"And there on the cliff stood the father,
Last of the dwarfish men.
"True was the word I told you:
Only my son I feared;
For I doubt the sapling courage
That goes without the beard.
But now in vain is the torture,
Fire shall never avail;
Here dies in my bosom
The secret of heather ale."
The secret appears, however, to have been preserved for many centuries. After visiting Islay in 1772, the Welsh traveller and naturalist, Pennant, states that "Ale is frequently made in this island from the tops of heath, mixing two-thirds of that plant with one of malt."[16]
Probably these islanders were descendants of the Picts or Pechts.

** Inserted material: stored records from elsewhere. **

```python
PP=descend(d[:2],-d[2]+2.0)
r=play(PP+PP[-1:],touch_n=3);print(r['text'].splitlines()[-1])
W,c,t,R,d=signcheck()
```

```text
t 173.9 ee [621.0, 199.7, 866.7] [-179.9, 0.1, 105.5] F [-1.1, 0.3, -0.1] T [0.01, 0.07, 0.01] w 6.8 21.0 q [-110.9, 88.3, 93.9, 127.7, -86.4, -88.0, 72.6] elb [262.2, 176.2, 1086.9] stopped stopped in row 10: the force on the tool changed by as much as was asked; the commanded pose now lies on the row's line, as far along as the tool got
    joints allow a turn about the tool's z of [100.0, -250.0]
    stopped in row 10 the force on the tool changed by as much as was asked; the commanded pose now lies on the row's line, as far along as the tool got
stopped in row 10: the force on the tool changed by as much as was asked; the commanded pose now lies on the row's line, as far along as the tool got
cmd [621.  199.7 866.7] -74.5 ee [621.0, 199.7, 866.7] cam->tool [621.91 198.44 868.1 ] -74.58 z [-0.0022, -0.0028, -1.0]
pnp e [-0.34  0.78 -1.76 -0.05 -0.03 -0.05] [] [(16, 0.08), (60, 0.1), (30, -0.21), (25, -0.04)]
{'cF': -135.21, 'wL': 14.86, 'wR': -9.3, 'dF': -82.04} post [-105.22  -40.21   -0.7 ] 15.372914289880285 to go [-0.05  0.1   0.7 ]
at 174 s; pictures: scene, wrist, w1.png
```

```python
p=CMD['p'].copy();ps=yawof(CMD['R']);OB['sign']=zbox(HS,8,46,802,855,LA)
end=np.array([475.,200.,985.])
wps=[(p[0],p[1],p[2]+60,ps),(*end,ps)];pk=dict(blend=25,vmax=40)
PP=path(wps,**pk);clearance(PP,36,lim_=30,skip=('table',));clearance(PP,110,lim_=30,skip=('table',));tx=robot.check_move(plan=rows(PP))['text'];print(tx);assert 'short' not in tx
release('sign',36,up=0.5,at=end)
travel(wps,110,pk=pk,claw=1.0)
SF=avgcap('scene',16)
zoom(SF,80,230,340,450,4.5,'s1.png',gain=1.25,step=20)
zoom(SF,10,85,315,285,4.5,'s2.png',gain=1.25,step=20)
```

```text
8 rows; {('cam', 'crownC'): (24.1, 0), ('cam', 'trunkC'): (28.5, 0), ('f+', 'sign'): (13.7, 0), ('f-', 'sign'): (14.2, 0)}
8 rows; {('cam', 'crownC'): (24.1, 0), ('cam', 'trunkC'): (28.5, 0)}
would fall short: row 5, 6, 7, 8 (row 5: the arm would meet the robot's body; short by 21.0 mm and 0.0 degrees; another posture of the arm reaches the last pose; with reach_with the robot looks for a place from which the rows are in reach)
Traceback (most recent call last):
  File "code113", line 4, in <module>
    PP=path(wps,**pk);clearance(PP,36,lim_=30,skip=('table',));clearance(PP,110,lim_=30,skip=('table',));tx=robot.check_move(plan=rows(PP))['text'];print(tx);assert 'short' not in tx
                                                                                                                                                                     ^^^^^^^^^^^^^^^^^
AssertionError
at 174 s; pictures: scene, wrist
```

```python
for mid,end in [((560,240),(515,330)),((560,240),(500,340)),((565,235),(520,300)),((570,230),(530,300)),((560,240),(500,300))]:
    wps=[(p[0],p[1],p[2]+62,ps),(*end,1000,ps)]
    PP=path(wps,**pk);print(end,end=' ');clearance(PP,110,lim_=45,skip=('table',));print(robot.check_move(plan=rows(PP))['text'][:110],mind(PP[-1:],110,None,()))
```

I do not know if there is any record of the making of heather beer in Ireland in later times, but I heard the story of the lost secret in Down, in Kerry, in Donegal, in Antrim, and everywhere the father and the son were the last of the Danes. Does not this point to the Irish Danes being a kindred race to the Picts? If we may be allowed to hold that the Tuatha de Danann are not altogether mythical, I should be inclined to believe that they are the short Danes of the Irish peasantry, who built the forts and souterrains. I visited some Danes' graves near Ballygilbert, in Co. Antrim; it appeared to me that there were indications of a stone circle, the principal tomb was in the centre, the walls built without mortar, and I was told that formerly it had been roofed in with a flat stone. Various ridges were pointed out to me as marking the small fields of these early people. I was also shown their houses, built, like the graves, without mortar. Within living memory these old structures were much more perfect than at present, many of them having the characteristic flat slab as a roof; but fences were needed, and the Danes' houses offered a convenient and tempting supply of stones. In the same neighbourhood I was shown a building of uncemented stone with flat slabs for the roof, and was told it had been built by the fairies.
In the same district I visited a fine souterrain at the foot of Knockdhu, which was afterwards fully explored and measured by Mrs. Hobson. She describes it as "a souterrain containing six chambers, with a length of eighty-seven feet exclusive of a flooded chamber."[17] Mrs. Hobson photographed the entrance to this souterrain, which is reproduced in [Plate VII].